Let’s compare the DeltaWing Coupe to ground-effect F1 cars.

Aerodynamic Efficiency is defined by lift-to-drag ratio. In racecar applications, it becomes downforce (negative lift)-to-drag ratio. Higher L/D is better.

The best ground-effect F1 cars are aerodynamically more efficient than the DeltaWing Coupe.


2014 DeltaWing Coupe
-L/D: 4
Power: 350 HP
Weight: 490 kg (without driver)
Top Speed: 195 mph

http://www.deltawingracing.com/tech-specs/


1980 F1 Williams FW07B-Cosworth DFV
-L/D: 6.5
Power: 485 HP
Weight: 580 kg (without driver)
Top Speed: 175 mph (medium downforce setup)

http://archive.motorsportmagazine.co...-williams-fw07

http://www.gurneyflap.com/fw07technique1.html

http://www.grandprixengines.co.uk/

http://archive.motorsportmagazine.co...s-wake-mistral


We know the power and top speed.
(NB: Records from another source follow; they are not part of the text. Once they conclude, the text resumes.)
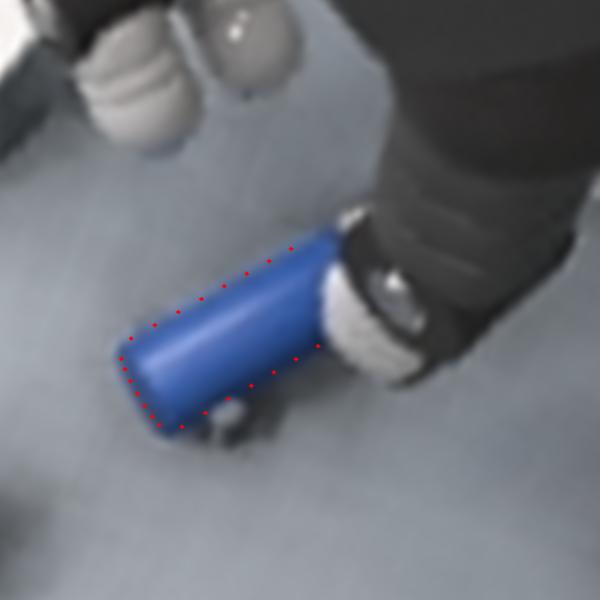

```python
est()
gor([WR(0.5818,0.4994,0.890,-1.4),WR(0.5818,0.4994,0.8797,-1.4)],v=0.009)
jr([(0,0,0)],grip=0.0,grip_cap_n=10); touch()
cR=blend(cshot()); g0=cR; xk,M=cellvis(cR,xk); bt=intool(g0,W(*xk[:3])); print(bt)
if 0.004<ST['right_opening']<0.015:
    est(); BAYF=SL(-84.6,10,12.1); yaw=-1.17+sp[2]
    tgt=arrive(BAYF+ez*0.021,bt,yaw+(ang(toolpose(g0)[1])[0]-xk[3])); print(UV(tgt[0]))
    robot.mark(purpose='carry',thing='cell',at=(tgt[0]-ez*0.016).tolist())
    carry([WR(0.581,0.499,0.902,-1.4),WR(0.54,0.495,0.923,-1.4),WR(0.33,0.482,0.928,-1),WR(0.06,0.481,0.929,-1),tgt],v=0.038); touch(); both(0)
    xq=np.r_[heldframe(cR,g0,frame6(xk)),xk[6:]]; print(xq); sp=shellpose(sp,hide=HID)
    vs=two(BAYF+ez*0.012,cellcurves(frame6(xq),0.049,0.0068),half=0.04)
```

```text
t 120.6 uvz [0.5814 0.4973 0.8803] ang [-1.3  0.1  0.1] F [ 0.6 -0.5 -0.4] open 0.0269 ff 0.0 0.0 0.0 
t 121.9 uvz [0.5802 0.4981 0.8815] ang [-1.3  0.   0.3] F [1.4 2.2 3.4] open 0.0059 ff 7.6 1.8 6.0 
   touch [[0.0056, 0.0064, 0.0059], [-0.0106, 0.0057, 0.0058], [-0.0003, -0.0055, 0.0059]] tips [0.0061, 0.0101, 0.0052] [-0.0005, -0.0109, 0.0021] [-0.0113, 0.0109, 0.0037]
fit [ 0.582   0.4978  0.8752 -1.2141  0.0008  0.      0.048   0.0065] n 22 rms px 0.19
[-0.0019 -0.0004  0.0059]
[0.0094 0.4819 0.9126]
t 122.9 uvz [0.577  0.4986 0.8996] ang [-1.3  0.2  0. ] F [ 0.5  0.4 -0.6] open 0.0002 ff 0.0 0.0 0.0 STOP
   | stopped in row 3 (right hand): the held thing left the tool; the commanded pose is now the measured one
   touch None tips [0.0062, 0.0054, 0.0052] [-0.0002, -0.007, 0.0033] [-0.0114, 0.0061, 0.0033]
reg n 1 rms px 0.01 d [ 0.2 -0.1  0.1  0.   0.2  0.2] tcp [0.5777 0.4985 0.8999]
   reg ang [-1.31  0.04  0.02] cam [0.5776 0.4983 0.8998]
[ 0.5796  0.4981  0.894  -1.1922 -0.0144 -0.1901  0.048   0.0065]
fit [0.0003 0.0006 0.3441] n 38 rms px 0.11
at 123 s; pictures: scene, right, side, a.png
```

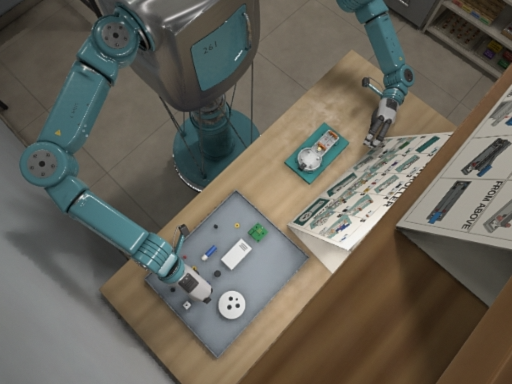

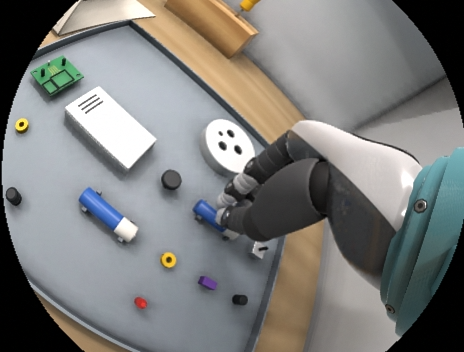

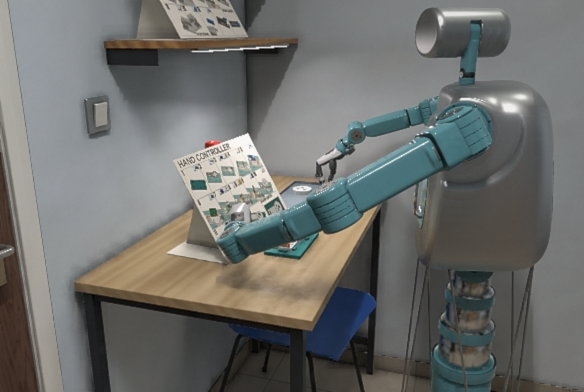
Calculate aero drag.

http://craig.backfire.ca/pages/autos/drag

http://www.edison2.com/blog/2010/8/2...n-testing.html








Power = (Total Resistance Force x Top Speed) / 375

Total Resistance Force = Aero Drag + Friction

Total Resistance Force at Top Speed = 375 x (Power / Top Speed)


2014 DeltaWing Coupe

Total Resistance Force at 195 mph = 375 x (350 HP / 195 mph) = 673 lb

Assume 80% of total resistance force is aero drag at top speed for the DeltaWing Coupe.
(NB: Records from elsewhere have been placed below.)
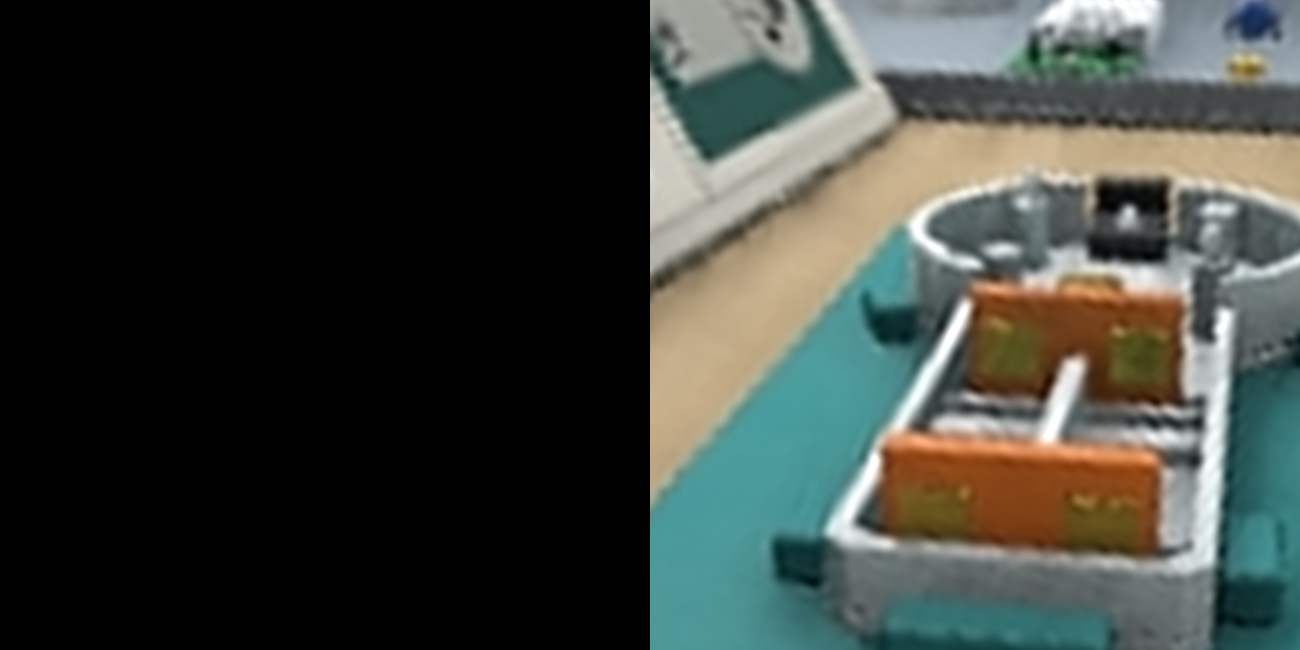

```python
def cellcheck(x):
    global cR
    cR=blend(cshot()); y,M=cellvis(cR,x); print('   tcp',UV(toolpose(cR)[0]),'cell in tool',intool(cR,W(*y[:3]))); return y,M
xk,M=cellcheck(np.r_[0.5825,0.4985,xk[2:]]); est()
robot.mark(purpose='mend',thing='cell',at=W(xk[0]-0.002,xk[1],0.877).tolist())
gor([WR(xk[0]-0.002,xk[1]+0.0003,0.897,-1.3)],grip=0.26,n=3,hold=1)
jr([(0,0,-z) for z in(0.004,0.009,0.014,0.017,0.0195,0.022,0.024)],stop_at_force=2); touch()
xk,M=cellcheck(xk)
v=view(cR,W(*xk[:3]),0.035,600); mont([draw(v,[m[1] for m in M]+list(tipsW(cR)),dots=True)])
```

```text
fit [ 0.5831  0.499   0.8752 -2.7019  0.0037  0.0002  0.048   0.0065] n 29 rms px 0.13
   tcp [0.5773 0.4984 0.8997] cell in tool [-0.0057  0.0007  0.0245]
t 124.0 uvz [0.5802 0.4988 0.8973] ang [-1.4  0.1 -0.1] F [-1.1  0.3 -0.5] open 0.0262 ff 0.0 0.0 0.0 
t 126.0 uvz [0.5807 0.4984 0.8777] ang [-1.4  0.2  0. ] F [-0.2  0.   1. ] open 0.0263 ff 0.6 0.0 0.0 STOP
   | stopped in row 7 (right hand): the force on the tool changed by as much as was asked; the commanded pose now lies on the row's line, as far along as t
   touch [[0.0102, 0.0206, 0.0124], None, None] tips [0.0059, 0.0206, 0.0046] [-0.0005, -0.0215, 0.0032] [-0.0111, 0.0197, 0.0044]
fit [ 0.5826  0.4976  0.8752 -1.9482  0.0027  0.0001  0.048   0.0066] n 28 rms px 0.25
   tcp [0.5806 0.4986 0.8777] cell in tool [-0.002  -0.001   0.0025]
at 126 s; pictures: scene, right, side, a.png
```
Aero Drag at 195 mph = 673 x 0.8 = 538 lb

Aero Drag at 200 mph = 538 x (200 / 195) x (200 / 195) = 566 lb

Aero Downforce & Drag at 200 mph: 2264 lb downforce / 566 lb drag = 4


1980 F1 Williams FW07B-Cosworth DFV

Total Resistance Force at 175 mph = 375 x (485 HP / 175 mph) = 1039 lb

Assume 85% of total resistance force is aero drag at top speed for the Williams FW07B.

Aero Drag at 175 mph = 1039 x 0.85 = 883 lb

Aero Drag at 200 mph = 883 x (200 / 175) x (200 / 175) = 1153 lb

Aero Downforce & Drag at 200 mph: 7495 lb downforce / 1153 lb drag = 6.5


F1 aero engineer Frank Dernie on the FW07

“The fairing that achieved it was discovered that week at Imperial College. It was such a big gain that I came back from the wind tunnel, drew it full-size overnight and got It made and fitted in time for the 1979 Silverstone race. It was worth 1.5 seconds a lap!"

"I don't really remember how much the underside and rear wing contributed to the overall downforce probably about 80/20 per cent. But since the rear wing was a significant part of defining the wake pressure, which drove the underbody performance, it is impossible to separate them. The rear wing was not at the legal limit because overall performance was better with the underbody and wing coupled. The FW07 lift-to-drag ratio was between 6 and 7.”

"I don't think any driver who experienced real ground effect did not like it: Alan Jones loved it. Sadly, the most famous and influential drivers, Scheckter and Villeneuve, were at Ferrari, who never engineered a working skirt. Their car must have been horrible to drive. They assumed that all ground-effect cars were as bad as theirs, and their opinion was a big part of the journalists' false view that ground effect was dangerous"

[MkEagle]

The top 1980 F1 cars carried ballasts to meet the minimum weight limit. If the ballasts are removed, F1 cars will go quicker.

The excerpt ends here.